The last time the state experienced a major freeze like this was a decade ago, in 2011. At that time, too, natural gas generation faced difficulties – if ERCOT had not reduced the load through the blackouts implemented during the storm, it would have resulted in widespread blackouts throughout the region, warned a federal storm report.

It is possible to “prepare for winter” natural gas plants, natural gas production and wind turbines, experts said, which avoids major disruptions in other states with more regular extreme winter. However, even after the updates were made after the 2011 winter storm, many Texas power generators have yet to make all the necessary investments to avoid the type of equipment disruptions that happen, experts said.

ERCOT directors also said that this week’s storm changed in the early hours of Monday morning, when extremely low temperatures forced many more generators to shutdown than ERCOT had predicted.

“It looked like the winter preparation we were doing was working, but that weather was more extreme than (past storms),” said Woodfin. “The loss of generation during Monday morning, after midnight, was really the part that made this event more extreme than we had planned.”

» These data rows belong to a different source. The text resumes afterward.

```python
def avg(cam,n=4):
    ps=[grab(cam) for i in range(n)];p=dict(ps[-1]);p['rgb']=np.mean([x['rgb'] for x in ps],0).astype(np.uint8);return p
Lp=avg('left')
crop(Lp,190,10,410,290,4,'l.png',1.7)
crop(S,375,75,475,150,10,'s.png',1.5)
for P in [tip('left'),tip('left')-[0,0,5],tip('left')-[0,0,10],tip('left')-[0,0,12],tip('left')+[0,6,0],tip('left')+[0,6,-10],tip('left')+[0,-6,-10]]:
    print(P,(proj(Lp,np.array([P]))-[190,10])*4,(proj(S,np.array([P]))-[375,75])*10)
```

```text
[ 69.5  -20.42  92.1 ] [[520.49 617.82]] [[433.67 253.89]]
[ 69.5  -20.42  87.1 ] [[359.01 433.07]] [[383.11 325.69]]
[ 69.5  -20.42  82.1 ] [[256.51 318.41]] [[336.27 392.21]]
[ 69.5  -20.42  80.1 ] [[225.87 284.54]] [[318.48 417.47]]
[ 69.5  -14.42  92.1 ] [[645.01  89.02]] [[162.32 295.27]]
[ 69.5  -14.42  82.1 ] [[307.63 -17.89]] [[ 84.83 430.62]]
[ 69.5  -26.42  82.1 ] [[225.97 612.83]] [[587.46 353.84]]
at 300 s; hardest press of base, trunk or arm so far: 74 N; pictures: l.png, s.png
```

Upgrading equipment to withstand extremely low temperatures and other changes, such as providing incentives for customers to conserve energy or upgrading to smart devices, can help prevent disasters like this, said Le Xie, professor of Electrical and Computer Engineering at Texas A&M University and director energy digitalization assistant at A&M Energy Institute.

“We used to not worry too much about this extreme cold in places like Texas, but we probably need to prepare for more in the future,” said Xie. With climate change, he said: “We will have more extreme weather conditions across the country.”

– Jolie McCullough contributed reporting.